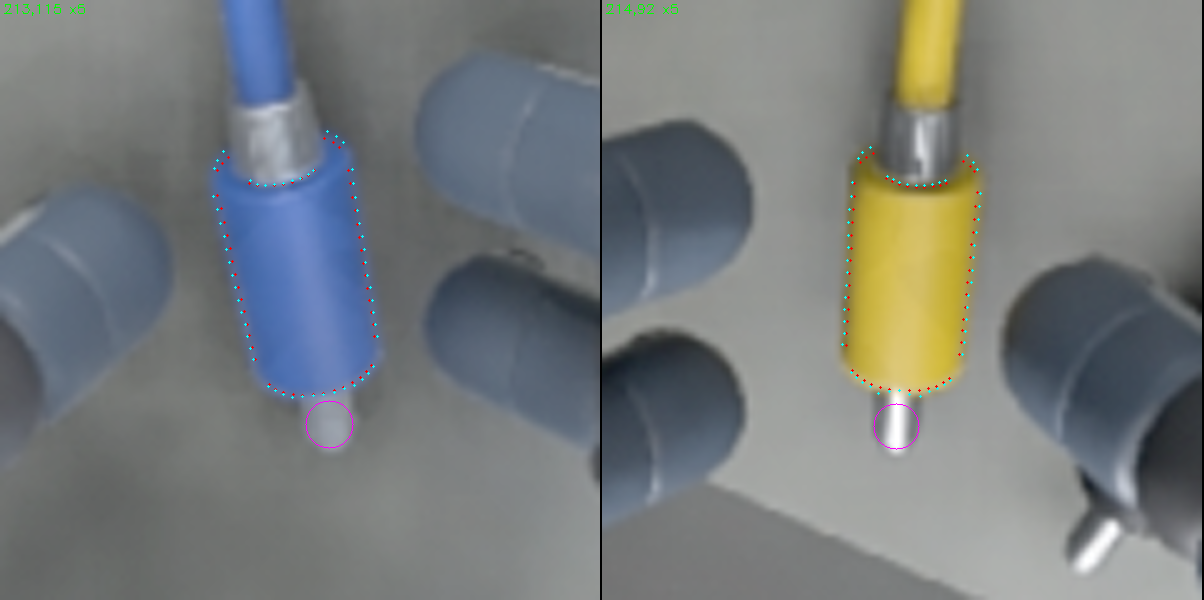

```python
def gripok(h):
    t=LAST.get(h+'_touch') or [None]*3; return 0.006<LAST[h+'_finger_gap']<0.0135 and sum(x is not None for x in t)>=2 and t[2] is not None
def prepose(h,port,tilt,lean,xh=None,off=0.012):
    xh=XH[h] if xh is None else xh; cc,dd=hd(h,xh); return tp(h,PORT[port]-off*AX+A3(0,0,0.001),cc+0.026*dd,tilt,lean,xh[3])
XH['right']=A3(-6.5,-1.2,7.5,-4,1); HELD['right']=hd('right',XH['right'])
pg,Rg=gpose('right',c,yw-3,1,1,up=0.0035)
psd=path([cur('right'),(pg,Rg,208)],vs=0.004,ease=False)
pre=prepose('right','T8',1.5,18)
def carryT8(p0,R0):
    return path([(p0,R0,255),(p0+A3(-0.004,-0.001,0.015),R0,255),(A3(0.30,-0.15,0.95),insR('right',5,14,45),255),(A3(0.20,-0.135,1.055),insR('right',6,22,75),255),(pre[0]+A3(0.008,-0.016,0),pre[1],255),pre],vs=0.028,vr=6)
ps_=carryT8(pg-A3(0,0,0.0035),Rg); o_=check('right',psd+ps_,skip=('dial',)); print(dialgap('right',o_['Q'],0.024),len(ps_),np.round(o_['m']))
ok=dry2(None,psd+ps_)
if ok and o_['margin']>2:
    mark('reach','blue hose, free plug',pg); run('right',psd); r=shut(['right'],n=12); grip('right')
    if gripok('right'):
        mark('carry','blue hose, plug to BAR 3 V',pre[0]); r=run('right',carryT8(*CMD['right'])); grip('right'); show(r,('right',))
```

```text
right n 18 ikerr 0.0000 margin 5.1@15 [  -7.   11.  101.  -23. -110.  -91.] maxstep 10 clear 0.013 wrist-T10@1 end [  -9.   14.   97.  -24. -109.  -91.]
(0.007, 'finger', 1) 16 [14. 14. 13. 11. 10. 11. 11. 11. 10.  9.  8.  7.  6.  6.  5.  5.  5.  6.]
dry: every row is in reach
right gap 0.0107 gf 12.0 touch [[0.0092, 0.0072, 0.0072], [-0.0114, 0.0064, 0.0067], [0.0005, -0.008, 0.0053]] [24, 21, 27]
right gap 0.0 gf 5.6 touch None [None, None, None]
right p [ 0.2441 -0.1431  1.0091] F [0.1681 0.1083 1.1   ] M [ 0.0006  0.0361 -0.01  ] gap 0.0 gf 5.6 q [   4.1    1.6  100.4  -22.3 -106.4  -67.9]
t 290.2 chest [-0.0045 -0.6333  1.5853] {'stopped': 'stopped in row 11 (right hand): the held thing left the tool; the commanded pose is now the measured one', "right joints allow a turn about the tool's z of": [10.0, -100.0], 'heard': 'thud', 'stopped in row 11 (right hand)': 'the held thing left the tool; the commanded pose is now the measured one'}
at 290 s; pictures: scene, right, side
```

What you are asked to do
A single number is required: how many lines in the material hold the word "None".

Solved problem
5